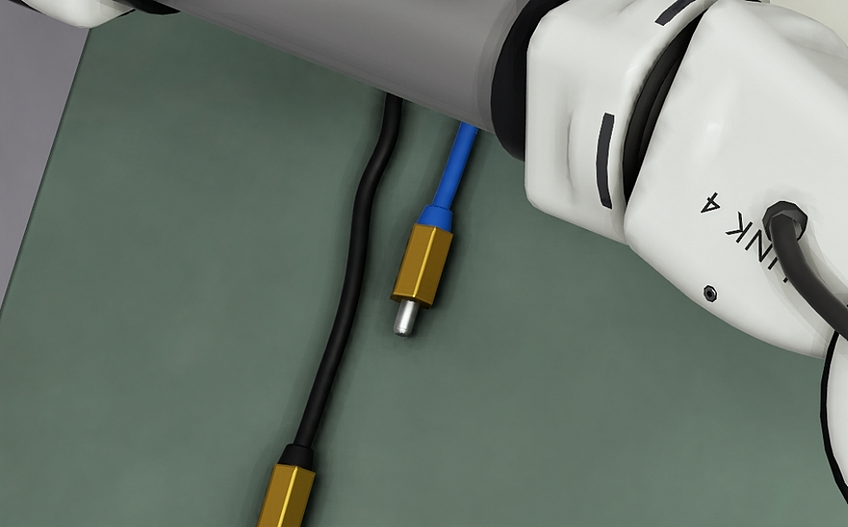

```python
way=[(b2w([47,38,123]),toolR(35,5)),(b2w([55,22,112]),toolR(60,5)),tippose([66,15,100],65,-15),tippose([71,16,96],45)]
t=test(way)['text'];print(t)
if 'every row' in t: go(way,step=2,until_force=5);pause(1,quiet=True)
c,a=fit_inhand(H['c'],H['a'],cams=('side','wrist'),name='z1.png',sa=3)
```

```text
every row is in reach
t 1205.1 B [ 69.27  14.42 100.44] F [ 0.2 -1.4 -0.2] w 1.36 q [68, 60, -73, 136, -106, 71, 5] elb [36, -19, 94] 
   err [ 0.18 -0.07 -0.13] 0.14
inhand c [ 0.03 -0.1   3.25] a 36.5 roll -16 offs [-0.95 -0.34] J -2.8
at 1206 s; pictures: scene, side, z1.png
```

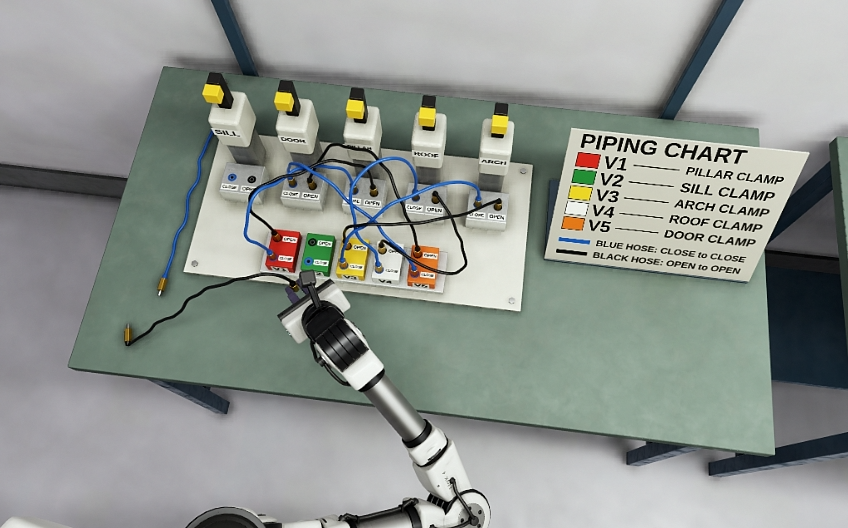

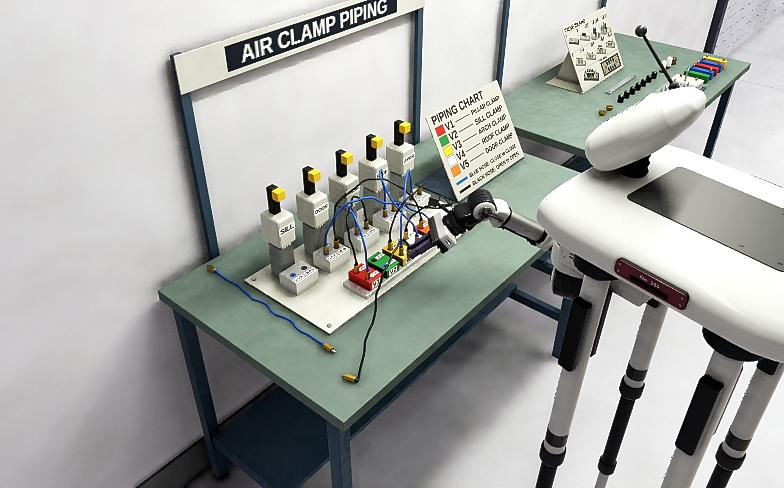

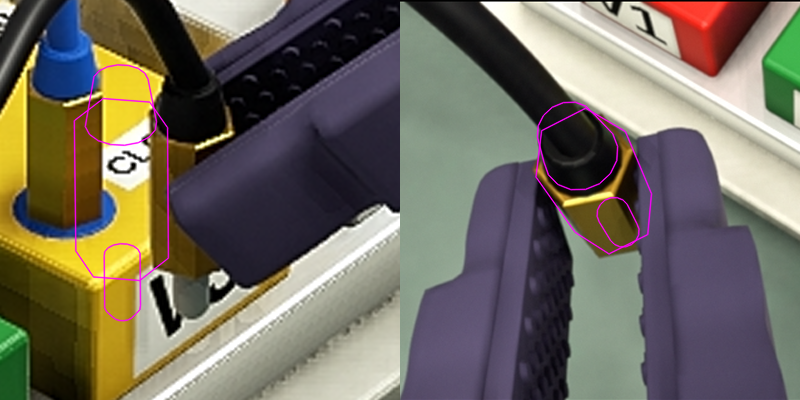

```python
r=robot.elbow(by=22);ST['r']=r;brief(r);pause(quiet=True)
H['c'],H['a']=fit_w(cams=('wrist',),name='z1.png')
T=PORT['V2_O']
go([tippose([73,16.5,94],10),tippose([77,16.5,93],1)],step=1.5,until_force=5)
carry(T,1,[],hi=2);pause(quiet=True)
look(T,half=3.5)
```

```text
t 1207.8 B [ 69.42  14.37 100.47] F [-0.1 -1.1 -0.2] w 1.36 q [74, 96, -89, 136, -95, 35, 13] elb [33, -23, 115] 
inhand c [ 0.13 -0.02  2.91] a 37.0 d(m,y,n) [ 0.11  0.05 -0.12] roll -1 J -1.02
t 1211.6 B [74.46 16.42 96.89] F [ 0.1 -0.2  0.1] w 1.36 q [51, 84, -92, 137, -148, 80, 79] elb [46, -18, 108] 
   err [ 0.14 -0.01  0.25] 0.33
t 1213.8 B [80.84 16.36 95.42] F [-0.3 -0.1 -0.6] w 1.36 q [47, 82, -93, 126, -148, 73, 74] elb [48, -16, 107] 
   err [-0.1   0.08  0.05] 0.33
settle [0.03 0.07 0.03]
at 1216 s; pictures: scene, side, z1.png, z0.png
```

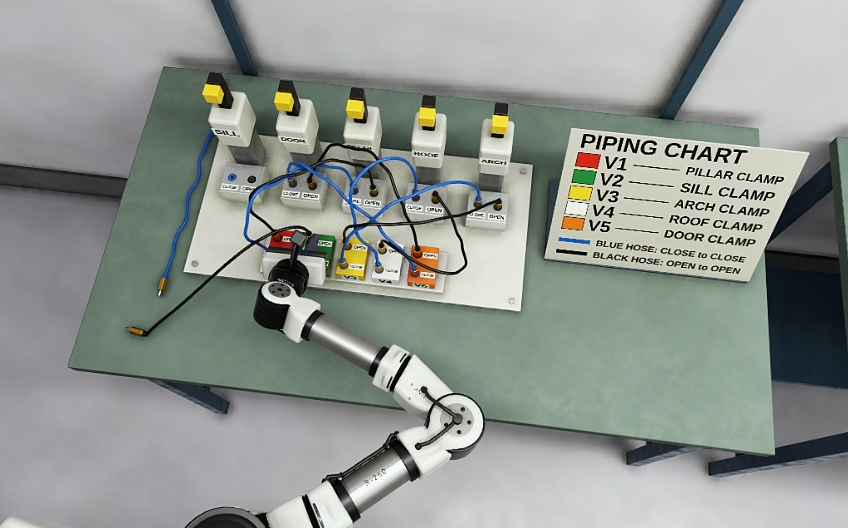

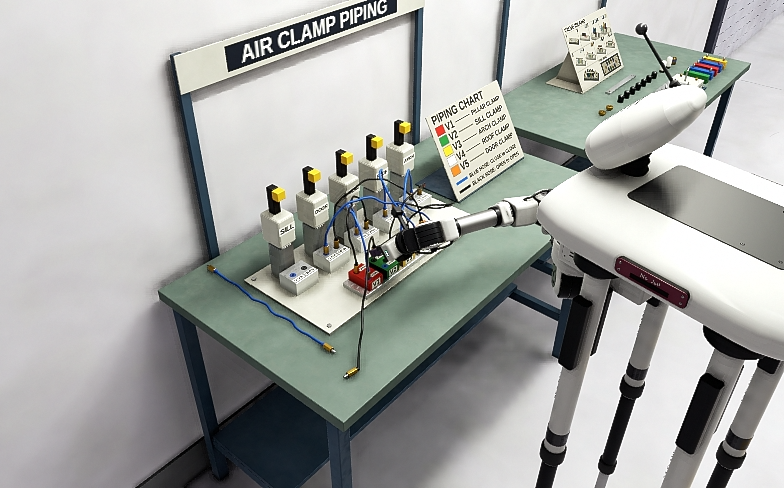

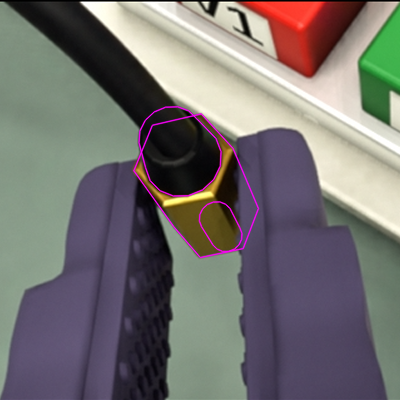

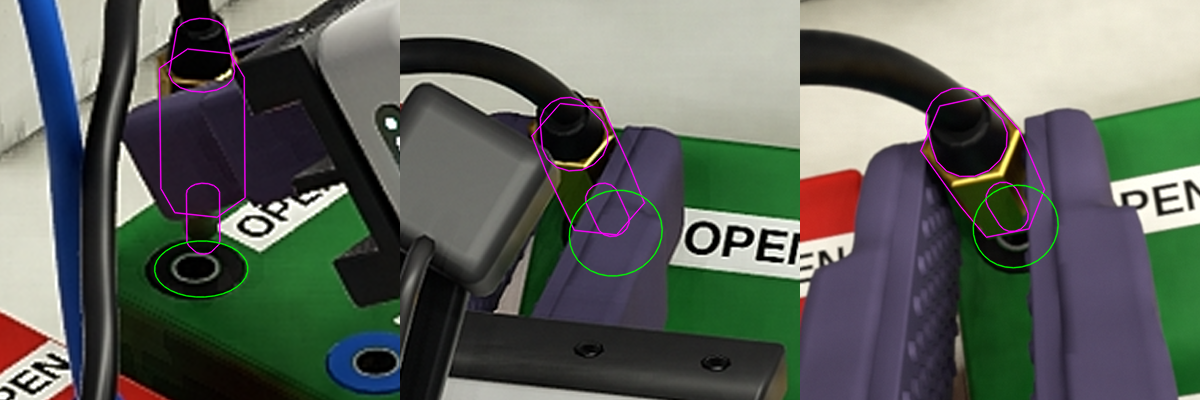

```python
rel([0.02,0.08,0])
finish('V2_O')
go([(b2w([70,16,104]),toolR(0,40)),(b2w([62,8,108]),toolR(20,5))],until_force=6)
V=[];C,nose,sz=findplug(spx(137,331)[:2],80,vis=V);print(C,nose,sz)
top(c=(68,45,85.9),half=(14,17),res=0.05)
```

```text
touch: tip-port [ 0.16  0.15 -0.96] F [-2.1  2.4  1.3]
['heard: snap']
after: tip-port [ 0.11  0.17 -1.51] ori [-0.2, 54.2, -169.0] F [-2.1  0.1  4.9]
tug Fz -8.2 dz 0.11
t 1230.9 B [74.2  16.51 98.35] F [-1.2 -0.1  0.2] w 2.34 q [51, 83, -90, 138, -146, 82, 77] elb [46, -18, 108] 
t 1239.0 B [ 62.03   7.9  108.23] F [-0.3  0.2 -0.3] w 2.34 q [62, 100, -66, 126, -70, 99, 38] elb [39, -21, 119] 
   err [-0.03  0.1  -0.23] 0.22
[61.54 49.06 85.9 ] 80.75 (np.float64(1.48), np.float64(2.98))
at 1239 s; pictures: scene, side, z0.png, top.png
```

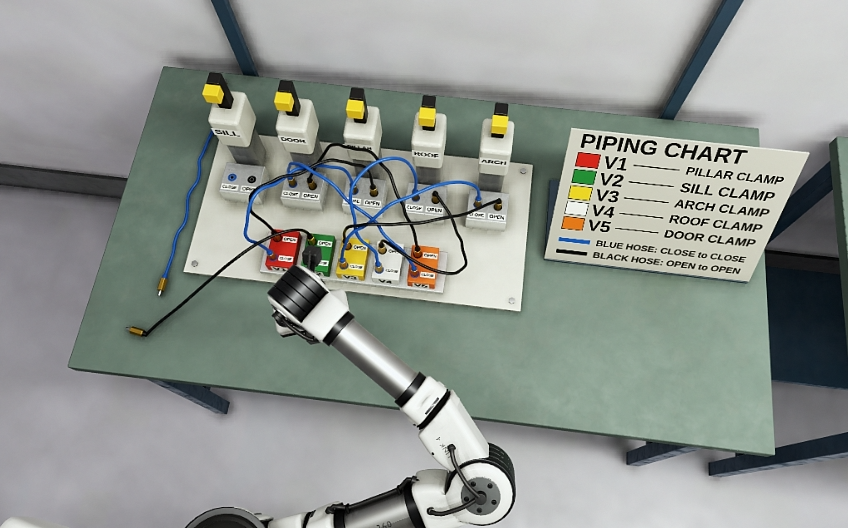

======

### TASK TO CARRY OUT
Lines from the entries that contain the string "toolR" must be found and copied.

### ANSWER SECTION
way=[(b2w([47,38,123]),toolR(35,5)),(b2w([55,22,112]),toolR(60,5)),tippose([66,15,100],65,-15),tippose([71,16,96],45)]
go([(b2w([70,16,104]),toolR(0,40)),(b2w([62,8,108]),toolR(20,5))],until_force=6)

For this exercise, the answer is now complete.